Framed through the fiction of Gentle Them Agency, an imagined international booking agency foregrounding queer and fluid identities of colour, QINAM created a temporary world in which alternative modes of commissioning, valuing and collaborating could be tested.


Bringing together performers, activists and makers, Gentle Them acted as both critique and proposition: a space to rethink how institutions engage with queer cultural labour, and an invitation to build infrastructures grounded in care, equity and long-term commitment.

QINAM x STEDELIJK MUSEUM

The launch of Queer is not a Manifesto at Stedelijk Museum Amsterdam

Queer is Not a Manifesto was launched as part of the Stedelijk Statement series. The evening introduced the project not as a fixed declaration but as a proposition: if queer is that which fundamentally resists categorisation, then any attempt to define it — aesthetically, socially or politically — is bound to fail.
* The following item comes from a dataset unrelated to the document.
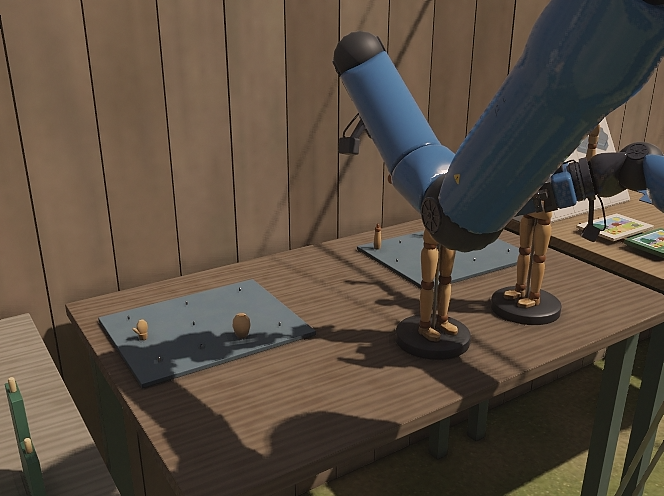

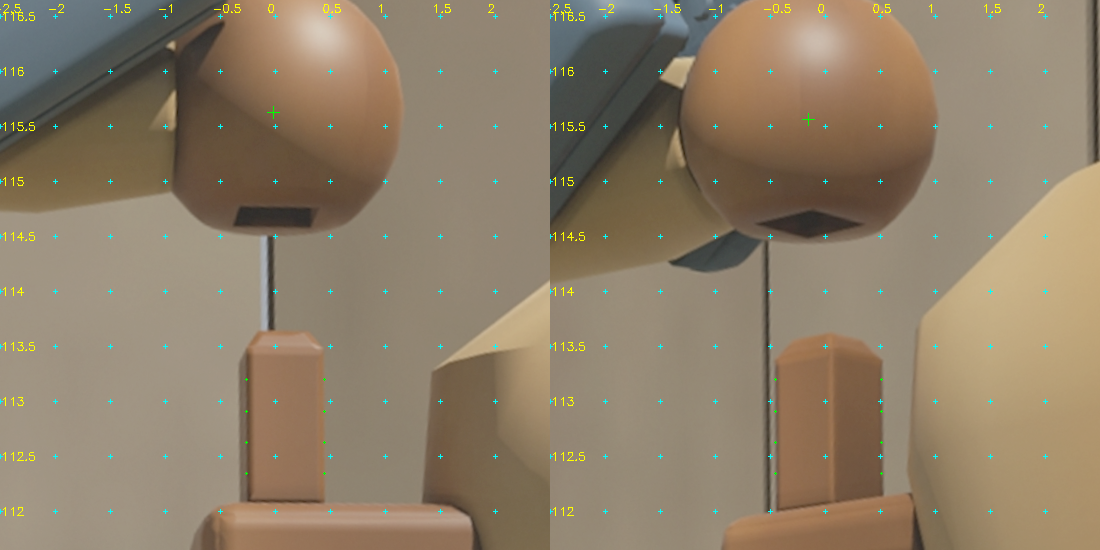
Rather than offering a single position, the launch brought together thinkers, artists and performers whose practices deliberately unsettle dominant taxonomies of gender, sexuality and the body.


By creating such a platform, Queer is Not a Manifesto seeks not only to problematise prevailing and reductive descriptions of identity (male/female, gay/straight), but to invent new, more nuanced and inclusive ways of being and becoming. Queer is not a Manifesto aims to create a space of radical imagination where a multitude of undefined positions can exist alongside one another.